"Kekerasan itu kan mempunyai siklus. Naik turun tapi terus berlangsung," kata Koordinator Divisi Perubahan Hukum LBH APIK Jakarta, Umi Farida, dalam perbincangan dengan detikcom, Selasa (10/2/2009).
Berdasarkan puluhan laporan kekerasan yang diterima LBH APIK, pelaku kekerasan biasanya akan meminta maaf usai melakukan kekerasan. Setelah itu, pasangan tersebut akan berjalan harmonis kembali. Tapi, pelaku kekerasan akan melakukan lagi jika mendapat pemicu, meski ringan sekali pun. "Ujung-ujungnya cerai," tambahnya.

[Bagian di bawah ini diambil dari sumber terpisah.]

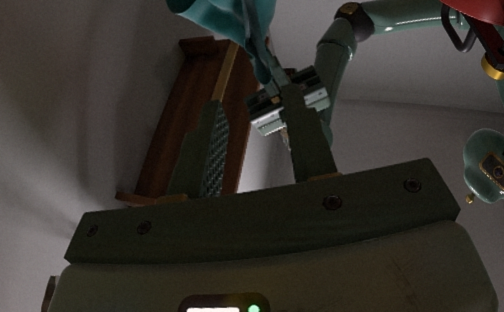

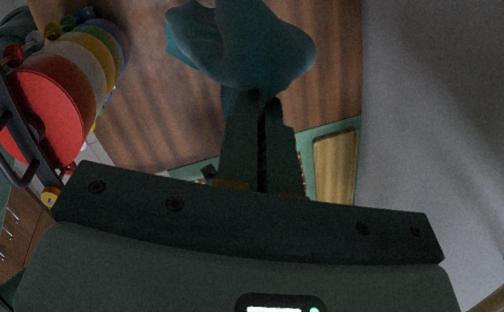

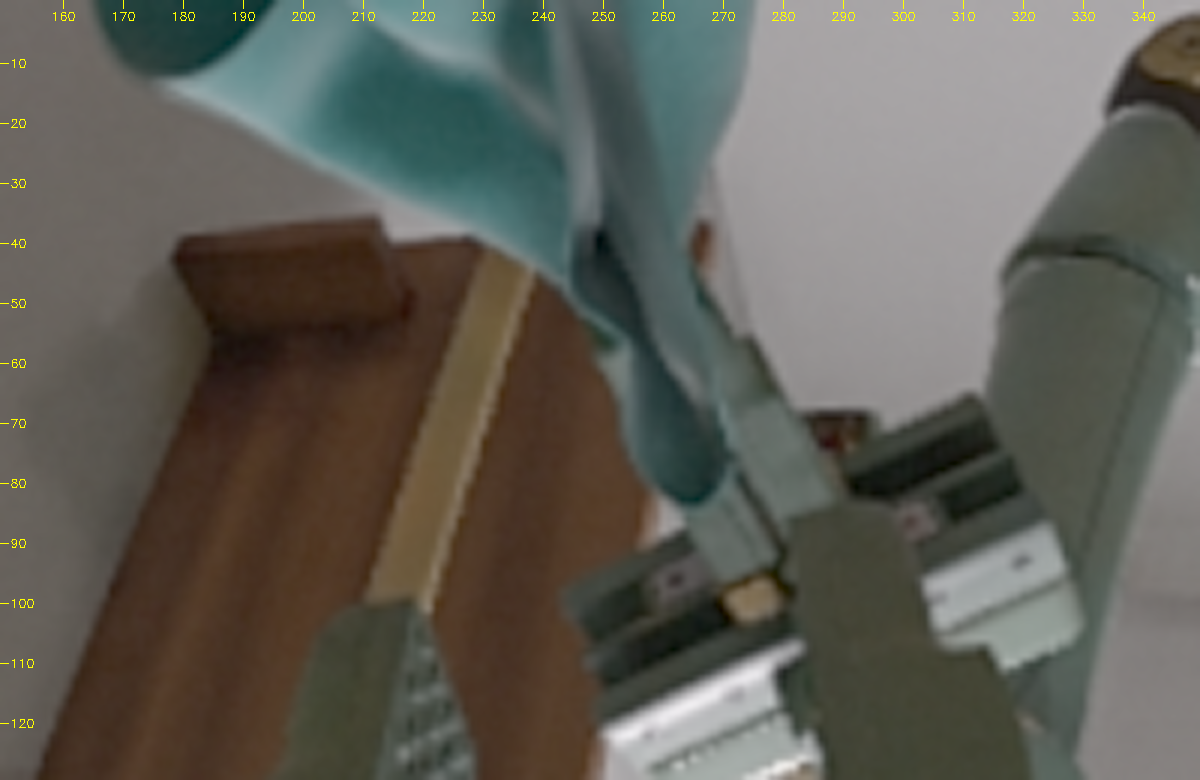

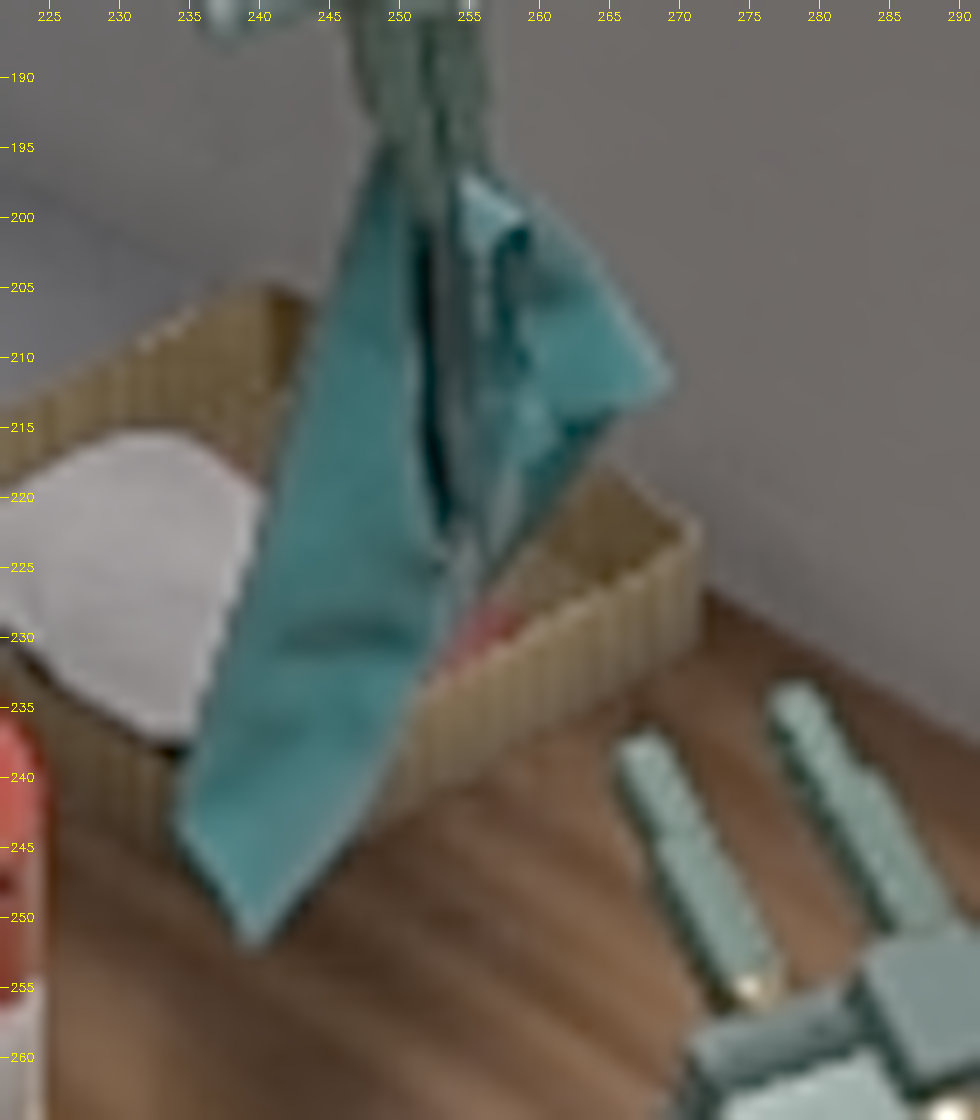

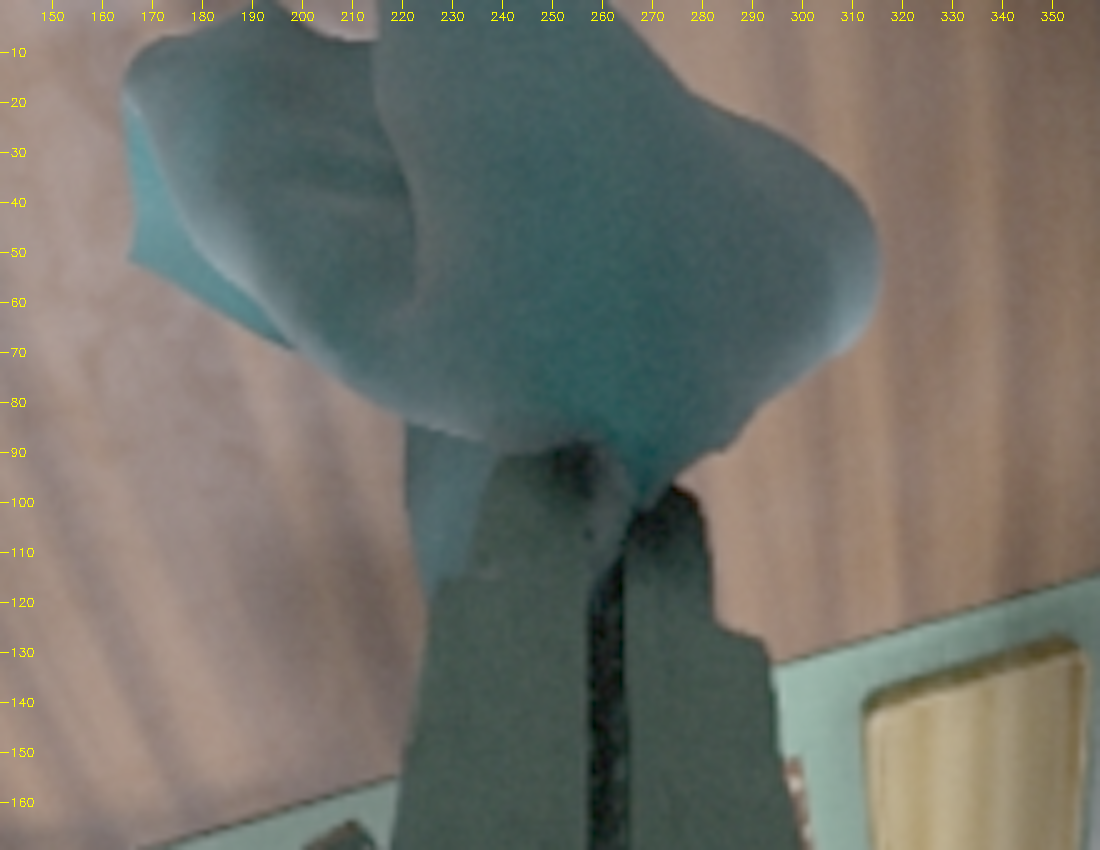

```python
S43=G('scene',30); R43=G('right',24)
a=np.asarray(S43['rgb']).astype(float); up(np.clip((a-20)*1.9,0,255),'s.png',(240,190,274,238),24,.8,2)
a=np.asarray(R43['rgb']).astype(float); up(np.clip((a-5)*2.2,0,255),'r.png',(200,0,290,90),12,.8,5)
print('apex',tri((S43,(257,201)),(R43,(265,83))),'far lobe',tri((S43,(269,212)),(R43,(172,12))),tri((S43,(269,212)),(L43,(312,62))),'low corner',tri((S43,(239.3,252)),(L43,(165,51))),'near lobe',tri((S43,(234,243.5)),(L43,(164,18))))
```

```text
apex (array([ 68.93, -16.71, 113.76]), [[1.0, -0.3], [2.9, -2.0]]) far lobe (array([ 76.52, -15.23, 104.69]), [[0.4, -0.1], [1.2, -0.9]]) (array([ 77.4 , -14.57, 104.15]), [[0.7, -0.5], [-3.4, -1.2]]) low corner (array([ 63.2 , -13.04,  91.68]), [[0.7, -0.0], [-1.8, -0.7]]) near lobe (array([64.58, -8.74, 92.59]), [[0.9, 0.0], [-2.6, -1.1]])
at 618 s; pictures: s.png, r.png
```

Adapun kasus Nia Agustin, dia menilai kekerasan tak hanya fisik tapi psikis. Kekerasan psikis itu seperti larangan untuk bergaul dengan teman atau selalu dipantau ke mana pun pergi. "Repotnya, keduanya pasangan berpacaran yang telah dewasa. Adapun deliknya adalah delik aduan. Sehingga untuk memrosesnya perlu laporan korban atau keluarga. Sayangnya, korban atau keluarga tak melakukan ini,"ujarnya.
Untuk menghindari kekerasan seperti ini, satu-satunya cara adalah dengan memutus hubungan dengan pacar. Baik bertemu ataupun berhubungan dengan telepon,sms atau internet. "Pada kasus-kasus yang kami hadapi, ini bisa berlangsung jika keluarga korban mendukung penuh. Tak setengah-setengah," pungkasnya.